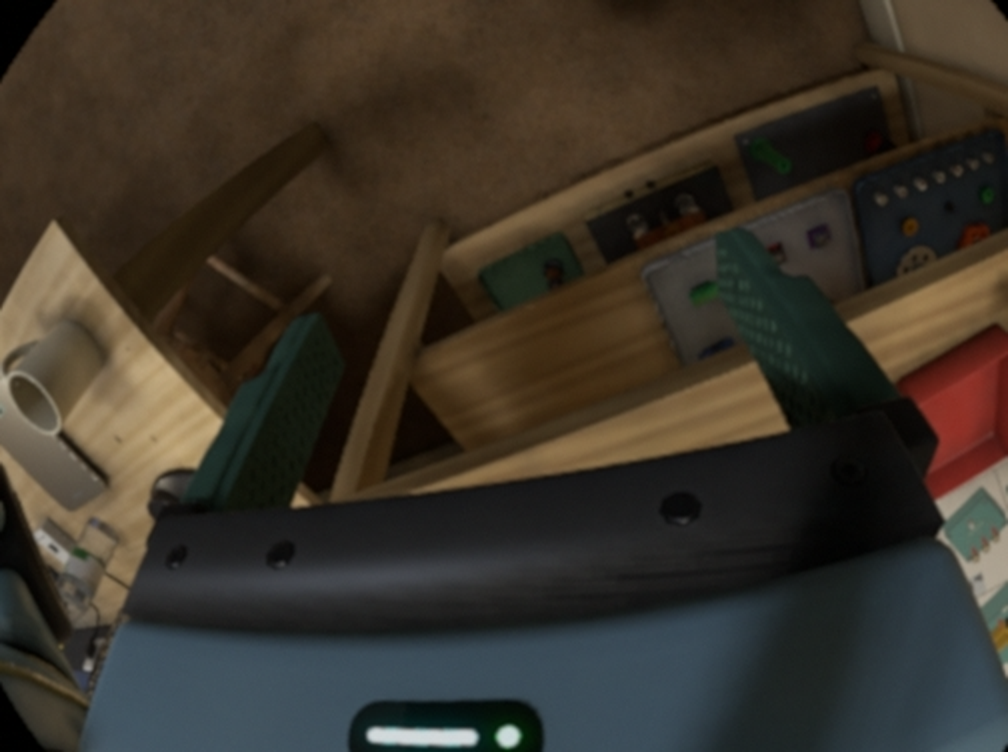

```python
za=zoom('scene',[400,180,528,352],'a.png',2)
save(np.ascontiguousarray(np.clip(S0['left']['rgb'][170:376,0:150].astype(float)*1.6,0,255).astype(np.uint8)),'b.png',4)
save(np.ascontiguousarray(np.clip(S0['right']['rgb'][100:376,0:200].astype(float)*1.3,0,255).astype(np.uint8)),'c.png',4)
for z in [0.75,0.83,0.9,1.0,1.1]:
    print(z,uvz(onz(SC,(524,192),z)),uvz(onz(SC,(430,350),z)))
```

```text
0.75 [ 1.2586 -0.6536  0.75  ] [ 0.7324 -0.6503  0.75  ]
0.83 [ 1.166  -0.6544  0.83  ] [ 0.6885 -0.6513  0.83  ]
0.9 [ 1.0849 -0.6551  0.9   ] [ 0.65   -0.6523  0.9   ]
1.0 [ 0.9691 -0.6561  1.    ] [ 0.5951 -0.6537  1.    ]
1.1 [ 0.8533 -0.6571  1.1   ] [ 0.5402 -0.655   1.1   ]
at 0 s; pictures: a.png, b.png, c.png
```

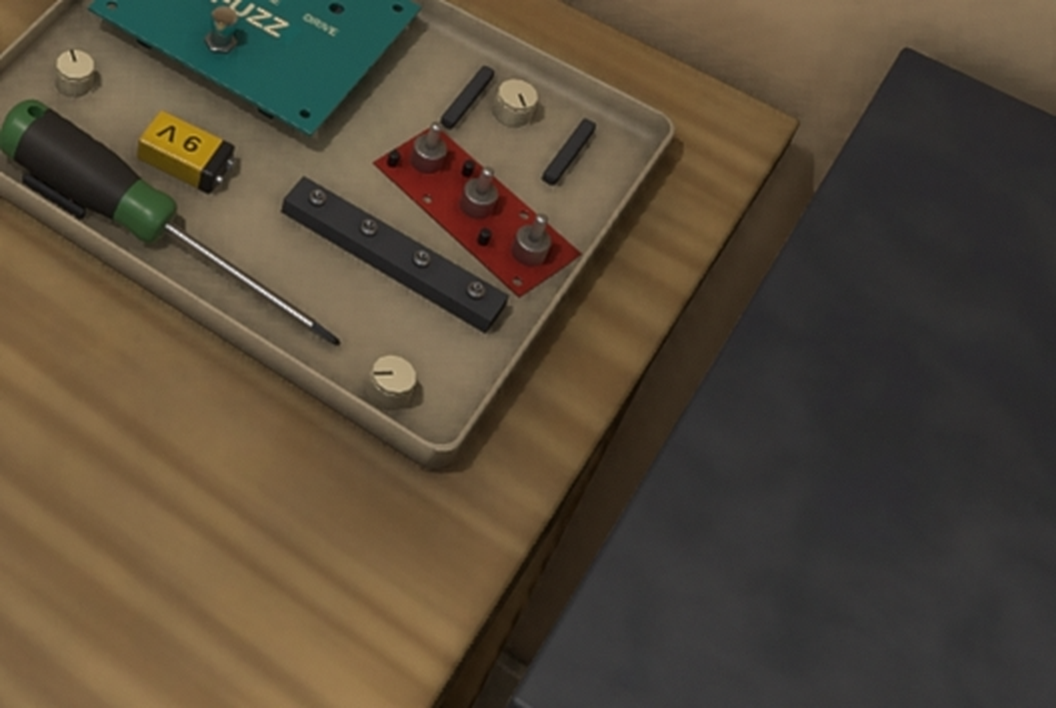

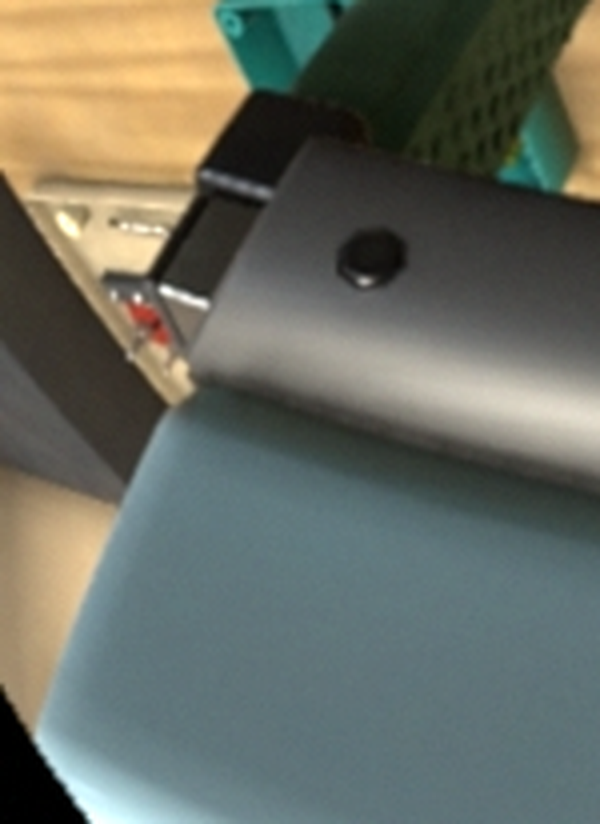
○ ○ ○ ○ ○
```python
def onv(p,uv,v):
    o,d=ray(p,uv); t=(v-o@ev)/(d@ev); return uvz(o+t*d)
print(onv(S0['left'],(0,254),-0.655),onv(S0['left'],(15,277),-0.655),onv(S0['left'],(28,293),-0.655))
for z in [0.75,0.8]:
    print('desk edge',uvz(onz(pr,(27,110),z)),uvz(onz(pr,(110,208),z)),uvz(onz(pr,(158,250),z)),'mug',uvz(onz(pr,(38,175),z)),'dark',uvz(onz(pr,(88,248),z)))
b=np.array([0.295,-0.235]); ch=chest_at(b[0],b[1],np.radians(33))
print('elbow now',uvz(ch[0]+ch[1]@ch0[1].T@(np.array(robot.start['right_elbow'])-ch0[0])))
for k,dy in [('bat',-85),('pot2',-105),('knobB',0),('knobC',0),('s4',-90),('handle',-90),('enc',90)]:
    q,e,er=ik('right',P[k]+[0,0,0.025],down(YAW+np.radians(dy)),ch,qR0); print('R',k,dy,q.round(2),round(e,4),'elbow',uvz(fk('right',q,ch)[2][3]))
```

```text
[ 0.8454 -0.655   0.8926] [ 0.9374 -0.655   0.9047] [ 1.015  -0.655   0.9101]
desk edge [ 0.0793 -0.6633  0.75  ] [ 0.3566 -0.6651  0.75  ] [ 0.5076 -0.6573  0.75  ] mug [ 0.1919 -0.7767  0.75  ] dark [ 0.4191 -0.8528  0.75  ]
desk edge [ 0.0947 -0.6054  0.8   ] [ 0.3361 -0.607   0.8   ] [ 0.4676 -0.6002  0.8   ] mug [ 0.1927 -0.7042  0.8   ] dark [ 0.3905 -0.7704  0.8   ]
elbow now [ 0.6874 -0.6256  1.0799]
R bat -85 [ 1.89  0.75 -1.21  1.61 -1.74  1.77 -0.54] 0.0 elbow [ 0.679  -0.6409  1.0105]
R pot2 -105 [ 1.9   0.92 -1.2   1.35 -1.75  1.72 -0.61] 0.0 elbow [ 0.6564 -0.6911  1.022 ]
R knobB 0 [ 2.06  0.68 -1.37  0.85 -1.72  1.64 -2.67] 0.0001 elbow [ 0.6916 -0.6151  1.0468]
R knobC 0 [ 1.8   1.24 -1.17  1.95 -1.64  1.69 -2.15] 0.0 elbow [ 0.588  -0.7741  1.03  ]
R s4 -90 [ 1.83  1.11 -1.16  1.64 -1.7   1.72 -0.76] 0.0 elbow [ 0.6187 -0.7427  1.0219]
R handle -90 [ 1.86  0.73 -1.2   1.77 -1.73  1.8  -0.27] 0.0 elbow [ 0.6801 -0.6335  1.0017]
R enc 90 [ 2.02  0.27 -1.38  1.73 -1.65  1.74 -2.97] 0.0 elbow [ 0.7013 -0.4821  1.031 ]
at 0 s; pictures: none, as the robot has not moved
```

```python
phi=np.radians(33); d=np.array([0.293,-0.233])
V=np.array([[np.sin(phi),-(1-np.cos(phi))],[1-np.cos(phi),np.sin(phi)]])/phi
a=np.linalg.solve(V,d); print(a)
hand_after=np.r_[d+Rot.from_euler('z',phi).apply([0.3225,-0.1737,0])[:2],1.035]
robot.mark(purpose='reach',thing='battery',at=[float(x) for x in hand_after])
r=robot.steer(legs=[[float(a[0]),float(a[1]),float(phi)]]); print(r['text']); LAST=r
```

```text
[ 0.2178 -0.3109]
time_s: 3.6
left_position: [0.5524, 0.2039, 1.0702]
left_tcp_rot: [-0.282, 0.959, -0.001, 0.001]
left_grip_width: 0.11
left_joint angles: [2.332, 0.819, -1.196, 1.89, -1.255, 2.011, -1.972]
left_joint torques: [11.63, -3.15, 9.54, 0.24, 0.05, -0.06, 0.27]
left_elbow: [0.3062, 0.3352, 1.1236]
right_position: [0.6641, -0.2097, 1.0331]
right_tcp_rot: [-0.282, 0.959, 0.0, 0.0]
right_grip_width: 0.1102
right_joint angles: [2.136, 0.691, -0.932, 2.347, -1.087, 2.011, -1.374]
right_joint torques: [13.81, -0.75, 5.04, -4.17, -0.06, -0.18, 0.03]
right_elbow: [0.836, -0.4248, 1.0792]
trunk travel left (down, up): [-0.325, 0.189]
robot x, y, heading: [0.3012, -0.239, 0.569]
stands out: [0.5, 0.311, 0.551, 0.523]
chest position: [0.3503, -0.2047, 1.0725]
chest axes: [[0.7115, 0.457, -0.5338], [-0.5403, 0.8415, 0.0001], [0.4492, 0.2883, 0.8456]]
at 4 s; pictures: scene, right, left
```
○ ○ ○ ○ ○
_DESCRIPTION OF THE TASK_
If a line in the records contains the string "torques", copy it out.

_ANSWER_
left_joint torques: [11.63, -3.15, 9.54, 0.24, 0.05, -0.06, 0.27]
right_joint torques: [13.81, -0.75, 5.04, -4.17, -0.06, -0.18, 0.03]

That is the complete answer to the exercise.